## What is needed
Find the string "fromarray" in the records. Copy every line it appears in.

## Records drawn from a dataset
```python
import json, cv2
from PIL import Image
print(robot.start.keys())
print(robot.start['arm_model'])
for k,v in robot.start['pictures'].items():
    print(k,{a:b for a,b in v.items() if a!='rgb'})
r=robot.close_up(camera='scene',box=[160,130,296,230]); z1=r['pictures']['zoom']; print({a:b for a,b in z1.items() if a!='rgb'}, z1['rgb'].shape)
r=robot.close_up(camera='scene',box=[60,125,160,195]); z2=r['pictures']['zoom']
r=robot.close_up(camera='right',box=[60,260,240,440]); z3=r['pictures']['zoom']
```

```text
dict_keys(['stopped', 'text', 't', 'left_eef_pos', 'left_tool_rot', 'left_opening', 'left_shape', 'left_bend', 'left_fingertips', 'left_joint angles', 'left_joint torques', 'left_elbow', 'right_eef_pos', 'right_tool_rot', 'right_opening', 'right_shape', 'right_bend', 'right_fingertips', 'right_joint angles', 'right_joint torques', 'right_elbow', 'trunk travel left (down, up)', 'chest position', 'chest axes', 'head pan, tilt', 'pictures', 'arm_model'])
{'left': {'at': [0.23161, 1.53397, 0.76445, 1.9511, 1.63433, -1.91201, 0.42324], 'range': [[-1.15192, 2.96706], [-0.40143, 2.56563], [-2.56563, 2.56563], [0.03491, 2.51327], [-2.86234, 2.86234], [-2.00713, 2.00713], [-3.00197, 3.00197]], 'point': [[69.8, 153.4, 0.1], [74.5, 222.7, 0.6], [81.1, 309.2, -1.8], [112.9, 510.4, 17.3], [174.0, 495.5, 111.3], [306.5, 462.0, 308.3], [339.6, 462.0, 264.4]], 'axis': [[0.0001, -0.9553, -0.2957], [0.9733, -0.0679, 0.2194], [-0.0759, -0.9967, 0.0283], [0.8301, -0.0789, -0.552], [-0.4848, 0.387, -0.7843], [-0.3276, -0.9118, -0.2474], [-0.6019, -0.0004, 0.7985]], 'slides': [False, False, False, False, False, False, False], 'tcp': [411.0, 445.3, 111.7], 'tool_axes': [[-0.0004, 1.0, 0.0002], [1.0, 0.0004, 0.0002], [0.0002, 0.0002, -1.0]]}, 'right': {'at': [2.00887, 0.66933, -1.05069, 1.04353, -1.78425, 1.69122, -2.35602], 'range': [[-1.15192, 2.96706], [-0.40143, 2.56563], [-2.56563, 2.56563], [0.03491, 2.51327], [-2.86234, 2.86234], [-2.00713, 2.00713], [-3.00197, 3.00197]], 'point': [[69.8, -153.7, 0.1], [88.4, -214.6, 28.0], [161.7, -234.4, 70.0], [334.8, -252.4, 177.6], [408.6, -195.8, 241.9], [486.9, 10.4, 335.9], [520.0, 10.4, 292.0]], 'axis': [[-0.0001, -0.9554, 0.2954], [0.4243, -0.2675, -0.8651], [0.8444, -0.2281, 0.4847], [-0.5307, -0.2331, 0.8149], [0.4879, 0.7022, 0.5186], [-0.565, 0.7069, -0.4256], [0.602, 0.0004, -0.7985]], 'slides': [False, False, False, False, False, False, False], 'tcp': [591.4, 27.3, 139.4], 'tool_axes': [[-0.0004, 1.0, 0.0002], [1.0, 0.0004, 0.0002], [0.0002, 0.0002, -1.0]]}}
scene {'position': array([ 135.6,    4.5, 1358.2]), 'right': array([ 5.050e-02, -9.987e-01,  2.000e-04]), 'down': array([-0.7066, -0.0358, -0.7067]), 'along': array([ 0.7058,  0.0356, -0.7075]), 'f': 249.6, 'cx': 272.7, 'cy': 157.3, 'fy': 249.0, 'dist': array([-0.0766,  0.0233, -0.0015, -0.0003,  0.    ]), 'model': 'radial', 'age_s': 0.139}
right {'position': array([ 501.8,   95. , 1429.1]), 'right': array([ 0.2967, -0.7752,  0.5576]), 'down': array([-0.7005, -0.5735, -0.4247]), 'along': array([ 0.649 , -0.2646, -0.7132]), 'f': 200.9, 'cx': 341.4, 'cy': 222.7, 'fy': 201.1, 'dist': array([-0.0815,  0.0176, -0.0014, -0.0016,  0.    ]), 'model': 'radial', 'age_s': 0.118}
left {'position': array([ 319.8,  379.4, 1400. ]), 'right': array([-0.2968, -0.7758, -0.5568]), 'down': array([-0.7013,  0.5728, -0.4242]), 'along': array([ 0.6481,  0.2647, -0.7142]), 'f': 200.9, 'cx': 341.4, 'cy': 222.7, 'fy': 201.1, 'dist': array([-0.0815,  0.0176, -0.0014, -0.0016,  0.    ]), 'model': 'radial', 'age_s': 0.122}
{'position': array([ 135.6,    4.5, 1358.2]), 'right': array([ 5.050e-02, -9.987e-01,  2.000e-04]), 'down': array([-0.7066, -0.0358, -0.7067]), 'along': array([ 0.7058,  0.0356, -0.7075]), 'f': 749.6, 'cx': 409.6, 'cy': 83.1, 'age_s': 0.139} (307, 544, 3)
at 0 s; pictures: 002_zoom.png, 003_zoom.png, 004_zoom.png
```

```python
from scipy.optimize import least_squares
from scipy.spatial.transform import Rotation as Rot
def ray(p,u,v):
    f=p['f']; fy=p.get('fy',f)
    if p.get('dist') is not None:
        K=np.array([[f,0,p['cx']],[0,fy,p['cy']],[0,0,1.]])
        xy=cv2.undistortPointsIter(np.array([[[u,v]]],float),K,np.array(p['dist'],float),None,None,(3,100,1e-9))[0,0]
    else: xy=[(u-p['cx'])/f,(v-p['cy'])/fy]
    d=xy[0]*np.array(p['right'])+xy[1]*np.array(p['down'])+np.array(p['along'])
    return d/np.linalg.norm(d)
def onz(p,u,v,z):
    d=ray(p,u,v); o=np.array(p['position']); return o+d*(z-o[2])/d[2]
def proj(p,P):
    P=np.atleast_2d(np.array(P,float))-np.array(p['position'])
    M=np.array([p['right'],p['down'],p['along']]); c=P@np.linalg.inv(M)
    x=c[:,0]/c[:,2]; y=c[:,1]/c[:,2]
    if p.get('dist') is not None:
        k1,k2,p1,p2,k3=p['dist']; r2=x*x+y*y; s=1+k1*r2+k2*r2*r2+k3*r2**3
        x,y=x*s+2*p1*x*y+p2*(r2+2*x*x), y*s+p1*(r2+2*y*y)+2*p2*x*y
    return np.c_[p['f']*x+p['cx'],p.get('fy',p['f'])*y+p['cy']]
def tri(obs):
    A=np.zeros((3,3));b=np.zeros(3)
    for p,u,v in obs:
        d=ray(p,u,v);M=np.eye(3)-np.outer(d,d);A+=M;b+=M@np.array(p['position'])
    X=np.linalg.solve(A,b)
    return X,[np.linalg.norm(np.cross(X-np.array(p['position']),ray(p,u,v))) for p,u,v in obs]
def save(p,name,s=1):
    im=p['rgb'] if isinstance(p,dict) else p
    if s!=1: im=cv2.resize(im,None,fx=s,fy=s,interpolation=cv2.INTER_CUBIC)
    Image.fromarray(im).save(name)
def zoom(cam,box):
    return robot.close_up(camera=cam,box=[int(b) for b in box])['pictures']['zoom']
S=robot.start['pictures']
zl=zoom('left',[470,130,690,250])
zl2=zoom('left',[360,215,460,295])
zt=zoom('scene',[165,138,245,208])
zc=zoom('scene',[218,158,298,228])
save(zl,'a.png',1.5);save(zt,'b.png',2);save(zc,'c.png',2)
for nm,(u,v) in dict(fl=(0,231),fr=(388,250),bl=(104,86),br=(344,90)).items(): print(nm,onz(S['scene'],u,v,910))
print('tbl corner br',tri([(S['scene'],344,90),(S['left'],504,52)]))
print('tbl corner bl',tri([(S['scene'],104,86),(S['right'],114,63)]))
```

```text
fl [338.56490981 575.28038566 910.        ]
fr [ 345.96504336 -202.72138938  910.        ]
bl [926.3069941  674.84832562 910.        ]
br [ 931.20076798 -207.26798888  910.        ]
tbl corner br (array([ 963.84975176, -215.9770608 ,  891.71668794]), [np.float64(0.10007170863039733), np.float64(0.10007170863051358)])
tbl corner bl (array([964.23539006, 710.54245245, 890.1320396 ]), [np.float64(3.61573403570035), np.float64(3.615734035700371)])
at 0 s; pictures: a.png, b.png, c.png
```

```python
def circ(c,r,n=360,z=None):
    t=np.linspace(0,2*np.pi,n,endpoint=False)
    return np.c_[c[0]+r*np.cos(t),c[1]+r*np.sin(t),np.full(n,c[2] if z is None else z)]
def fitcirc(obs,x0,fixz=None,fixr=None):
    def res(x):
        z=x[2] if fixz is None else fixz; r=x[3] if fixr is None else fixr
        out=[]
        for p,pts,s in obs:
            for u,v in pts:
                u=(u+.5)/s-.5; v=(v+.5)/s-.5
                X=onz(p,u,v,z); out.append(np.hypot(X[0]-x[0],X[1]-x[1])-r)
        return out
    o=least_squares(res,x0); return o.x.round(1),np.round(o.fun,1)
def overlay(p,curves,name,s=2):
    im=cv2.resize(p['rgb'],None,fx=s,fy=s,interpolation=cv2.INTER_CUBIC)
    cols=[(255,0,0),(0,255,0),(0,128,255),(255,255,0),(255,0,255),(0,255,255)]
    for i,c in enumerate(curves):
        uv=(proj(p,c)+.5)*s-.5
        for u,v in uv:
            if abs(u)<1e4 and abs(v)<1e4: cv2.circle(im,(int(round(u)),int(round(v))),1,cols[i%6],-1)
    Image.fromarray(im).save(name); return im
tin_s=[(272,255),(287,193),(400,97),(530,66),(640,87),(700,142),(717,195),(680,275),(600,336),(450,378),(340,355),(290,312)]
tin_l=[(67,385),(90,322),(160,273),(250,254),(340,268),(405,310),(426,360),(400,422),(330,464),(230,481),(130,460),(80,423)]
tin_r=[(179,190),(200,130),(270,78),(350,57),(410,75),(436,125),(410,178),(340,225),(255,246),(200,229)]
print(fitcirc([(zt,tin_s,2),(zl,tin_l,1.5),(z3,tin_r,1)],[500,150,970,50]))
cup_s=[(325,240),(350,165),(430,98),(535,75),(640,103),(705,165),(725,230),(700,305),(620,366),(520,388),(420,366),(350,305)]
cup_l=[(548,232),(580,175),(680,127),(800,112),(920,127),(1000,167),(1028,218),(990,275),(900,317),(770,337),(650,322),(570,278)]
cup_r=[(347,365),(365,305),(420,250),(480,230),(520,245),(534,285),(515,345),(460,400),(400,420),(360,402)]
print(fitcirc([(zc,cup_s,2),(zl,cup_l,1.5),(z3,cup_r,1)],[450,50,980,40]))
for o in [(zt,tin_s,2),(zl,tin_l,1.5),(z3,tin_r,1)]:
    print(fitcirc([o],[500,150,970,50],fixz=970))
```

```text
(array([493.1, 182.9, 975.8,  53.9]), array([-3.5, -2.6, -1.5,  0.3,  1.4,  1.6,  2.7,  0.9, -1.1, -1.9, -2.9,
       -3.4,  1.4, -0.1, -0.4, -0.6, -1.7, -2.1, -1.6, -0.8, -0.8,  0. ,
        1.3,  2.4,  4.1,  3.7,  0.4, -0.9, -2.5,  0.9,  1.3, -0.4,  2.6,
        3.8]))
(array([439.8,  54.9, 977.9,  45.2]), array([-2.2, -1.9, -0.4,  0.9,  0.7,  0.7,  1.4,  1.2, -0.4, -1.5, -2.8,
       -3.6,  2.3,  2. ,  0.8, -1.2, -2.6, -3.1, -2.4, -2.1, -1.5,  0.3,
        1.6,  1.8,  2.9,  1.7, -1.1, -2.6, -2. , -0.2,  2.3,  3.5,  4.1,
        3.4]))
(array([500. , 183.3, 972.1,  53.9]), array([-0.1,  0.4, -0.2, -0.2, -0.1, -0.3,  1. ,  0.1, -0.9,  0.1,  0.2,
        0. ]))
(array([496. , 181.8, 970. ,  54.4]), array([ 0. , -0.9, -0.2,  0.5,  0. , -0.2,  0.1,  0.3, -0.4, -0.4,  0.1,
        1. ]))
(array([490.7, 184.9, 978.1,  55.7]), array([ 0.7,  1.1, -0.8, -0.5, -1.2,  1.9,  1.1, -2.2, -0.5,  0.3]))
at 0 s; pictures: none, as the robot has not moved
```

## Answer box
    Image.fromarray(im).save(name)
    Image.fromarray(im).save(name); return im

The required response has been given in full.